An alert. There will be no token returned by the parser, but an alert will be registed in the parse context and added to the current node’s parseinfo.

The ^ character may appear more than once to indicate the alert level:

assignment = identifier '=' (
    | value
    | ->'&; ^^^`could not parse value in assignment to {identifier}`

rulename

Invoke the rule named rulename. To help with lexical aspects of grammars, rules with names that begin with an uppercase letter will not advance the input over whitespace or comments.

>rulename

The include operator. Include the right hand side of rule rulename at this point.

The following set of declarations:

includable = exp1 ;

expanded = exp0 >includable exp2 ;

Has the same effect as defining expanded as:

expanded = exp0 exp1 exp2 ;

Note that the included rule must be defined before the rule that includes it.

()

The empty expression. Succeed without advancing over input. Its value is None.

!()

The fail expression. This is actually ! applied to (), which always fails.

name:e

Add the result of e to the AST using name as key. If name collides with any attribute or method of dict, or is a Python keyword, an underscore (_) will be appended to the name.

When there are no named items in a rule, the AST consists of the elements parsed by the rule, either a single item or a list. This default behavior makes it easier to write simple rules:

number = /[0-9]+/ ;

Without having to write:

number = number:/[0-9]+/ ;

When a rule has named elements, the unnamed ones are excluded from the AST (they are ignored).

name+:e

Add the result of e to the AST using name as key. Force the entry to be a list even if only one element is added. Collisions with dict attributes or Python keywords are resolved by appending an underscore to name.

@:e

The override operator. Make the AST for the complete rule be the AST for e.

The override operator is useful to recover only part of the right hand side of a rule without the need to name it, or add a semantic action. This is a typical use of the override operator:

subexp = '(' @:expre ')' ;

The AST returned for the subexp rule will be the AST recovered from invoking expre.

@+:e

Like @:e, but make the AST always be a list.

This operator is convenient in cases such as:

arglist = '(' @+:arg {',' @+:arg}* ')' ;

In which the delimiting tokens are of no interest.

$

The end of text symbol. Verify that the end of the input text has been reached.

Rules with Arguments

竜 TatSu allows rules to specify Python-style arguments:

addition(Add, op='+')
    =
    addend '+' addend
    ;

The arguments values are fixed at grammar-compilation time.

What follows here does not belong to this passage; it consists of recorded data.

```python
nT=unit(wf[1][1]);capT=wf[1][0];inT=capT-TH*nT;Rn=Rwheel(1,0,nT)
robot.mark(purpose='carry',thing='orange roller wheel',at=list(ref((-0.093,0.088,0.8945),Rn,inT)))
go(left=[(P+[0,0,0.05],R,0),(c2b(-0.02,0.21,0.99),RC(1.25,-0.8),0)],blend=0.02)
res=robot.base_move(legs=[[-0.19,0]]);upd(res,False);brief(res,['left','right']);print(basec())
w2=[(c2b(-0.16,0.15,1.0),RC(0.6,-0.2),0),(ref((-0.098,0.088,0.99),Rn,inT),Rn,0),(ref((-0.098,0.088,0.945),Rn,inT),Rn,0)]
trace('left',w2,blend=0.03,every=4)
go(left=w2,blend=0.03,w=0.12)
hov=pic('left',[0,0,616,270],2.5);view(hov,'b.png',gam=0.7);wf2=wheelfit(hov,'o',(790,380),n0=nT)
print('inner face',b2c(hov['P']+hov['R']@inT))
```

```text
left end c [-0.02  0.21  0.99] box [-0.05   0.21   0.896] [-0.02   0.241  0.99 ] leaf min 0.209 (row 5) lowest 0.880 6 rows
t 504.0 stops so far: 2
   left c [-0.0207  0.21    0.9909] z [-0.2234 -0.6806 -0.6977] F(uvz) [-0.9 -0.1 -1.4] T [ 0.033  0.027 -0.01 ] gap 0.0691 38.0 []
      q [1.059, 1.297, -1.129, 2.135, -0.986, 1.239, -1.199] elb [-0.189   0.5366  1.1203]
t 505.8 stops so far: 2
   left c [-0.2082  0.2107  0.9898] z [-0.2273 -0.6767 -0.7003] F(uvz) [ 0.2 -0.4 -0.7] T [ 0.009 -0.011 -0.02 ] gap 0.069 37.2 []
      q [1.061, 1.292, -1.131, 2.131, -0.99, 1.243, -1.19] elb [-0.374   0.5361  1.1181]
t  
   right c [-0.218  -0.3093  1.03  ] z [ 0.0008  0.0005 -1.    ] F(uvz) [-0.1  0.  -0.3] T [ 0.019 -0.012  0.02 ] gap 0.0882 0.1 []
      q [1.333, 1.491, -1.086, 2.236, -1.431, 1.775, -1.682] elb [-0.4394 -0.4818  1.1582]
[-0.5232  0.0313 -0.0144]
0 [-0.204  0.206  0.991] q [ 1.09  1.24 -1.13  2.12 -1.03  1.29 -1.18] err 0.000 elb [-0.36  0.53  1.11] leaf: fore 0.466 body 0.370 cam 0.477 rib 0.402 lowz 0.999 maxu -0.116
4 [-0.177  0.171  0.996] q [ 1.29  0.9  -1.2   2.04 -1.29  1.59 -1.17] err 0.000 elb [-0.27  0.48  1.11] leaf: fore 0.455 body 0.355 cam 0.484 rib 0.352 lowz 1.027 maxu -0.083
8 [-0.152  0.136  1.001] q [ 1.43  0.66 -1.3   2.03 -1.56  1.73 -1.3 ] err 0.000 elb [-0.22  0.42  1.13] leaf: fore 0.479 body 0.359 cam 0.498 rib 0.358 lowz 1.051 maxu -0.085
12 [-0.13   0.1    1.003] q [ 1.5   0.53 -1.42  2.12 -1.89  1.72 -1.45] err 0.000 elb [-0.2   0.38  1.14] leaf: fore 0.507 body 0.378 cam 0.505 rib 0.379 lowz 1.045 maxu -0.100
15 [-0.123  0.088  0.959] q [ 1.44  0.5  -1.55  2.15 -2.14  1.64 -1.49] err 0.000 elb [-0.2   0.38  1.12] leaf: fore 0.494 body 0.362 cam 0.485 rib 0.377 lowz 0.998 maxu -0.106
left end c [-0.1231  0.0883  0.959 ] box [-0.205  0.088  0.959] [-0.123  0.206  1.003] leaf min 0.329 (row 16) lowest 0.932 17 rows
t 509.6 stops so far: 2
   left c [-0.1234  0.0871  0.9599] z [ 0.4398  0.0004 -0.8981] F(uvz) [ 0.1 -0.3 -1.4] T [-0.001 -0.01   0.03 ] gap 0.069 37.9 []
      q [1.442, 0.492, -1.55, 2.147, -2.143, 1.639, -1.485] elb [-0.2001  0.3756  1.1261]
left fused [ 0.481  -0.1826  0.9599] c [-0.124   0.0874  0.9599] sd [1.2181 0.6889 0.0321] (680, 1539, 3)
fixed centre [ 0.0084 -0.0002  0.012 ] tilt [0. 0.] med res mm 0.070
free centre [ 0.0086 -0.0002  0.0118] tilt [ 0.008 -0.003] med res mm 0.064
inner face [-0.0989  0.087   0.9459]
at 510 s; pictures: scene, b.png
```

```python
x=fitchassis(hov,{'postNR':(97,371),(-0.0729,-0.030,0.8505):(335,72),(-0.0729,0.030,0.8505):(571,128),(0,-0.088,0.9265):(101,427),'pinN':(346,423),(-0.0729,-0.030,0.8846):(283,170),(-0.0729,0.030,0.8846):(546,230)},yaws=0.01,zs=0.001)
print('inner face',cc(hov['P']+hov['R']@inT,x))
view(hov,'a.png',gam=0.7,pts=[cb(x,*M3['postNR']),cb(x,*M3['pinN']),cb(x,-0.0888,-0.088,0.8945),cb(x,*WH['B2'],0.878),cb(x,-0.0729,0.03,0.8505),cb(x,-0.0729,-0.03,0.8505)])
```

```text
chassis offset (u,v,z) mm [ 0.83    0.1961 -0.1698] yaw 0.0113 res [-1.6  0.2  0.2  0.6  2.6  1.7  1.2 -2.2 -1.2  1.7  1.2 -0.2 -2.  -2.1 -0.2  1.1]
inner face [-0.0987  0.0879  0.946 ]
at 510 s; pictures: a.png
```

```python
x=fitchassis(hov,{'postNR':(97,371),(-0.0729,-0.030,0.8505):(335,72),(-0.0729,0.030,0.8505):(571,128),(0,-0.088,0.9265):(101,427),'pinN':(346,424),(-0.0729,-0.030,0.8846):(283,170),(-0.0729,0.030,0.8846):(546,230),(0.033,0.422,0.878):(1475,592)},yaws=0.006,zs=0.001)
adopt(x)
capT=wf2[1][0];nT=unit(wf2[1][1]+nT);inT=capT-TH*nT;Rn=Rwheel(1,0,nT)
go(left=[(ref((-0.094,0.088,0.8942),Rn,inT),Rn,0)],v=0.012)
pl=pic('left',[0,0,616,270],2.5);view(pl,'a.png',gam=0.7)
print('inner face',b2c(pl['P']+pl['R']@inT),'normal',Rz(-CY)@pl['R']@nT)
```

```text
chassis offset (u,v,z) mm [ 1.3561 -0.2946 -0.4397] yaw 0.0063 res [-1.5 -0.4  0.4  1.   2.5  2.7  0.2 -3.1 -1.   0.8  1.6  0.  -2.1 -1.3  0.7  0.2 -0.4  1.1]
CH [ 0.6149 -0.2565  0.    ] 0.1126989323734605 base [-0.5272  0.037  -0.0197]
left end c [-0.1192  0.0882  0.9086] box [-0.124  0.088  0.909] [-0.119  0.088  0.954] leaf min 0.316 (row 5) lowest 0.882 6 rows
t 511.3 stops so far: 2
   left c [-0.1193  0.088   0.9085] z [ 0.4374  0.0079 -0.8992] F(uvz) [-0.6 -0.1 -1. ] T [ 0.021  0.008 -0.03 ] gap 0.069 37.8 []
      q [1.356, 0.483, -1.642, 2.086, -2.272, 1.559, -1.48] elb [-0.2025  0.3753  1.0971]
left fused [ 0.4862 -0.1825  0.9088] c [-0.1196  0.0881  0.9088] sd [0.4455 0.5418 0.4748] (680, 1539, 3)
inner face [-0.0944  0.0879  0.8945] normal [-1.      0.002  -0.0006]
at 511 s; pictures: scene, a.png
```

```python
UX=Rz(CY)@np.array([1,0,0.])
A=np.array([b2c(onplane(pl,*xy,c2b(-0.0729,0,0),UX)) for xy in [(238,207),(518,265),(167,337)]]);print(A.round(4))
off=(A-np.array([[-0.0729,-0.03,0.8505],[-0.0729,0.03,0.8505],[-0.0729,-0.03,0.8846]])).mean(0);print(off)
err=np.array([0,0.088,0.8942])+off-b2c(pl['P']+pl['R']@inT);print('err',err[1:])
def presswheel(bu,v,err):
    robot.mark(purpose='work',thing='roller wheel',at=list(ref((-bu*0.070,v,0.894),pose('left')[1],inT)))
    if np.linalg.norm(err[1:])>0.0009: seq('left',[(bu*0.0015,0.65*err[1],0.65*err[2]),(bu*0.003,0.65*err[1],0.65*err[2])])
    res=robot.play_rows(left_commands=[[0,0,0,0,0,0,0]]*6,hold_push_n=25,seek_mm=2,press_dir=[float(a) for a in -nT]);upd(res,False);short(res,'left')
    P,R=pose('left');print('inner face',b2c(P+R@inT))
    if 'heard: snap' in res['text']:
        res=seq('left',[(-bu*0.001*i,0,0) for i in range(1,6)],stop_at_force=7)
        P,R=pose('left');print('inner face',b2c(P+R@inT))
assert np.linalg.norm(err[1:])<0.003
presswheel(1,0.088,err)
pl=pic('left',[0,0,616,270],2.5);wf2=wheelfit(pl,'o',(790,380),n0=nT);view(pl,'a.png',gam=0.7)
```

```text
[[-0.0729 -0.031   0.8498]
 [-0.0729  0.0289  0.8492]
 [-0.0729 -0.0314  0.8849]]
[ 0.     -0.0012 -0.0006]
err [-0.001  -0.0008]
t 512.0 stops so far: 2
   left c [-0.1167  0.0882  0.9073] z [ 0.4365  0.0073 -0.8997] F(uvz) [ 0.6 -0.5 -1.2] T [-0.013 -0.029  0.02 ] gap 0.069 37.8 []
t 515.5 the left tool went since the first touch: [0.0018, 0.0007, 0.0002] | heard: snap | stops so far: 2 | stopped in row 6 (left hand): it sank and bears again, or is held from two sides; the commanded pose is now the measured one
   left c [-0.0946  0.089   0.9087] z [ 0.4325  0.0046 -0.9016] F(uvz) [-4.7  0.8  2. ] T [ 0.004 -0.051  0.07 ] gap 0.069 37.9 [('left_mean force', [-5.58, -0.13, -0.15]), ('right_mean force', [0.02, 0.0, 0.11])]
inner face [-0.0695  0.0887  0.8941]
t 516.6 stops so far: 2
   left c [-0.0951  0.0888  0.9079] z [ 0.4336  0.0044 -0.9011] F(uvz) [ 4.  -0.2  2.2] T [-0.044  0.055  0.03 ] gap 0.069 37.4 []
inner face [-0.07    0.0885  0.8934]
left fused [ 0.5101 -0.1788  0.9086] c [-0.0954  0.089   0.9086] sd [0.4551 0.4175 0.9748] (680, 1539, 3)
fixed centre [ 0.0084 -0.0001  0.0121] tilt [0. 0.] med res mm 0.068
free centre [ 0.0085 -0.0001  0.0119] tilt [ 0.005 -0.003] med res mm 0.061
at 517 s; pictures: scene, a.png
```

An alternative syntax is available if no keyword parameters are required:

addition::Add, '+'
    =
    addend '+' addend
    ;

Semantic methods must be ready to receive any arguments declared in the corresponding rule:

def addition(self, ast, name, op=None):
    ...

When working with rule arguments, it is good to define a _default() method that is ready to take any combination of standard and keyword arguments:

def _default(self, ast, *args, **kwargs):
    ...

Based Rules

Rules may extend previously defined rules using the < operator. The base rule must be defined previously in the grammar.

The following set of declarations:

base::Param = exp1 ;

extended < base = exp2 ;

Has the same effect as defining extended as:

extended::Param = exp1 exp2 ;

Parameters from the base rule are copied to the new rule if the new rule doesn’t define its own. Repeated inheritance should be possible, but it hasn’t been tested.

Memoization

竜 TatSu is a packrat parser. The result of parsing a rule at a given position in the input is cached, so the next time the parser visits the same input position with the same rule the same result is returned and the input advanced, without repeating the parsing. Memoization allows for grammars that are clearer and easier to write because there’s no fear that repeating subexpressions will impact performance.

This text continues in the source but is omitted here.